Chalermkitpanit Pornpan, Singhatanadgige Weerasak, Yingsakmongkol Wicharn, Tanasansomboon Teerachat, Jitjumnong Manassanan, Honsawek Sittisak
Pain Management Research Unit, Department of Anesthesiology, Faculty of Medicine, Chulalongkorn University, King Chulalongkorn Memorial Hospital, Bangkok, Thailand.

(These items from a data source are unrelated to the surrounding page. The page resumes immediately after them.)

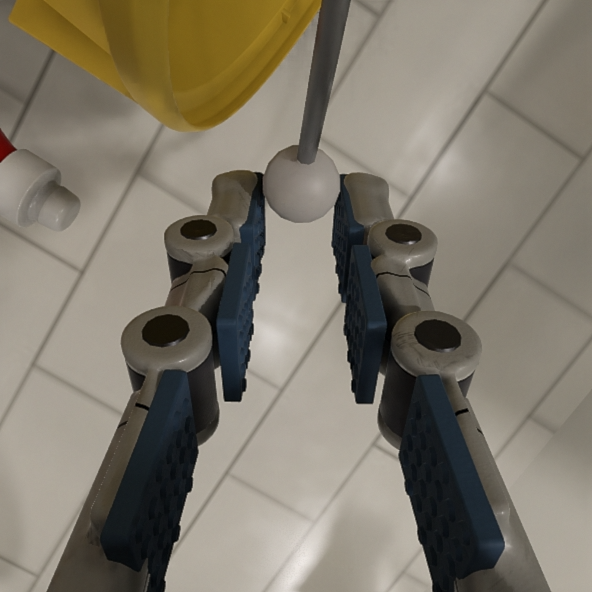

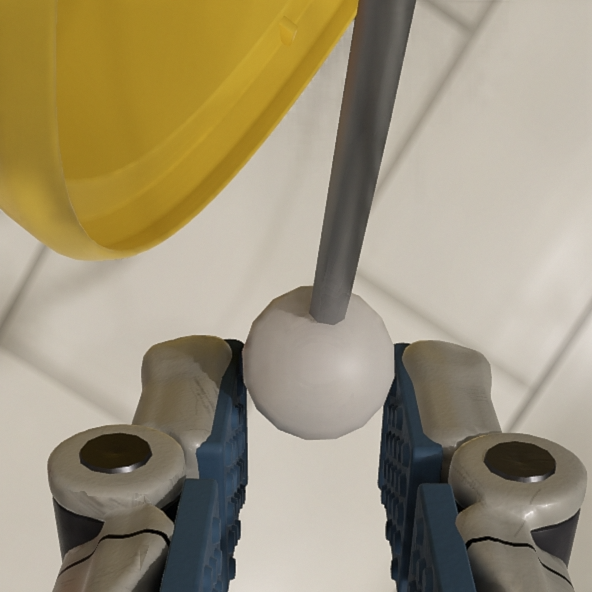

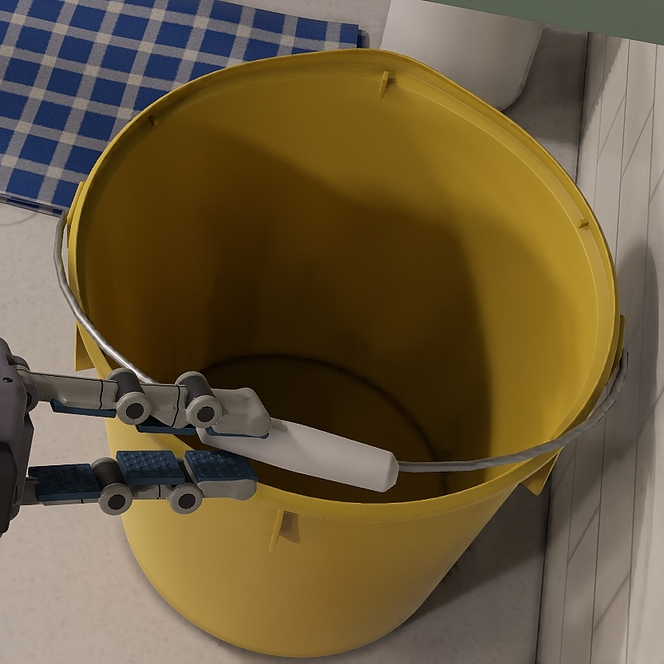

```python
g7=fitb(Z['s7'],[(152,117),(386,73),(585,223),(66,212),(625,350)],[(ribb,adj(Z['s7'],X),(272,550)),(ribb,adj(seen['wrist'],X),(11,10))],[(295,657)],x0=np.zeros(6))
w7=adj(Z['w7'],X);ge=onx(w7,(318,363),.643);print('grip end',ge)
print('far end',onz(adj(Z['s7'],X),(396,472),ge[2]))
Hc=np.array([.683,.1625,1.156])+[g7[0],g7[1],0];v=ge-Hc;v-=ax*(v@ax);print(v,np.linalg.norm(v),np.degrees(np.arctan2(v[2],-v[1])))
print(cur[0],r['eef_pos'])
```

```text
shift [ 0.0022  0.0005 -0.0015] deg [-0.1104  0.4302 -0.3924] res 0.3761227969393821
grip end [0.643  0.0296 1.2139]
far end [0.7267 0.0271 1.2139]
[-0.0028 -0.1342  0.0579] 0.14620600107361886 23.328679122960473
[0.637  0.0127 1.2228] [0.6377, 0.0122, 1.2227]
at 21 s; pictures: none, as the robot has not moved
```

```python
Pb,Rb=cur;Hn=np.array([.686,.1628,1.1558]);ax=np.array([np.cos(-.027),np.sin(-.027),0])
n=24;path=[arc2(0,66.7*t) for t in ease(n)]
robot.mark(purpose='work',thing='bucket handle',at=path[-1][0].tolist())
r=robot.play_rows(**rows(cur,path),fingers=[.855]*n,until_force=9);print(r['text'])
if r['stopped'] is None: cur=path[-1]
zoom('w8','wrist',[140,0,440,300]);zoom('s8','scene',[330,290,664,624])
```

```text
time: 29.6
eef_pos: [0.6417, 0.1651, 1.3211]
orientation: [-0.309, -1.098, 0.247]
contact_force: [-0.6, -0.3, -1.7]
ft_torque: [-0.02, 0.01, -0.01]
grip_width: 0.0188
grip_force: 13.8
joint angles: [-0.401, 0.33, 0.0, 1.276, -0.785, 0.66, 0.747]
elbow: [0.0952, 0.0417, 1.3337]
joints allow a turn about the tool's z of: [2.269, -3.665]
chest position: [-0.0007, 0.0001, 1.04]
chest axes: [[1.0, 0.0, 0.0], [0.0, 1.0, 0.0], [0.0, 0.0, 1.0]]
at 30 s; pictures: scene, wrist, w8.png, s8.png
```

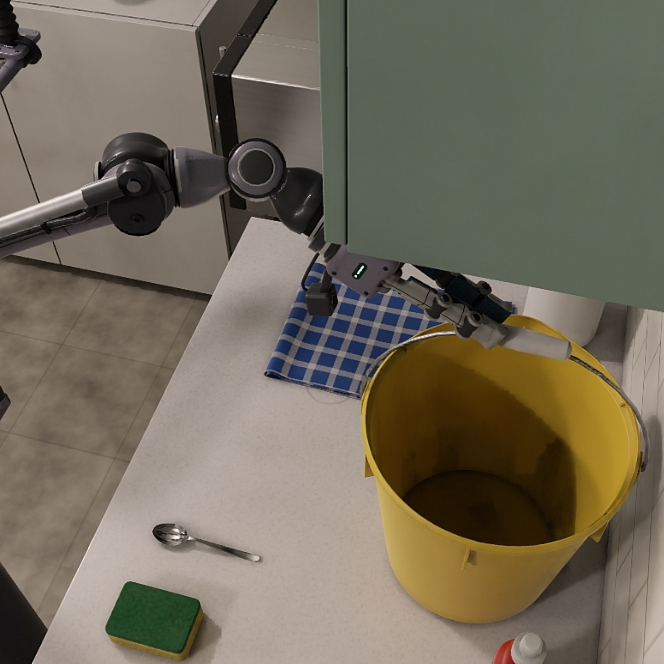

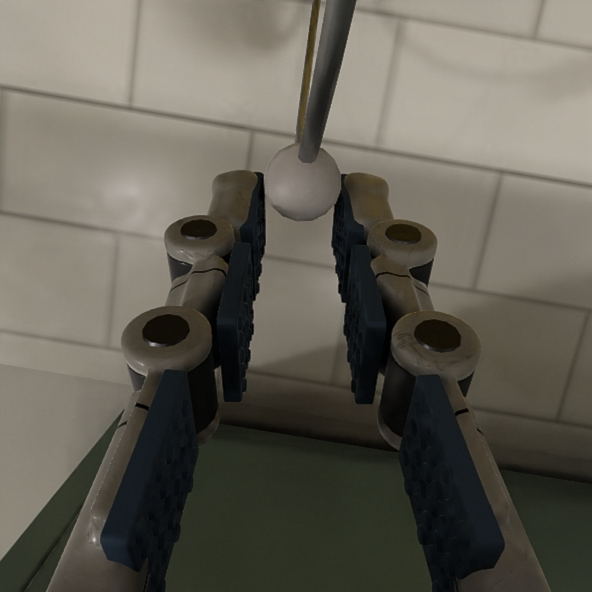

Department of Orthopedics, Faculty of Medicine, Chulalongkorn University, King Chulalongkorn Memorial Hospital, Bangkok, Thailand.
PLoS One. 2025 Aug 22;20(8):e0329552. doi: 10.1371/journal.pone.0329552. eCollection 2025.
This study evaluated serum inflammatory cytokine levels before and after transforaminal epidural steroid injections (TFESI) to assess their potential as biomarkers for predicting favorable outcomes in patients with lumbosacral radiculopathy.
All 120 eligible patients diagnosed with lumbosacral radiculopathy underwent blood collection 1) before TFESI and 2) two weeks after the procedure. A 5.0 mg dexamethasone mixture with local anesthetics was injected at each epidural level. This study defined a favorable response as a pain reduction of more than 50% at the 2-week follow-up. Serum inflammatory cytokines between good and poor responders were analyzed. Data collection included pain characteristics, clinical presentations, and radiographic findings.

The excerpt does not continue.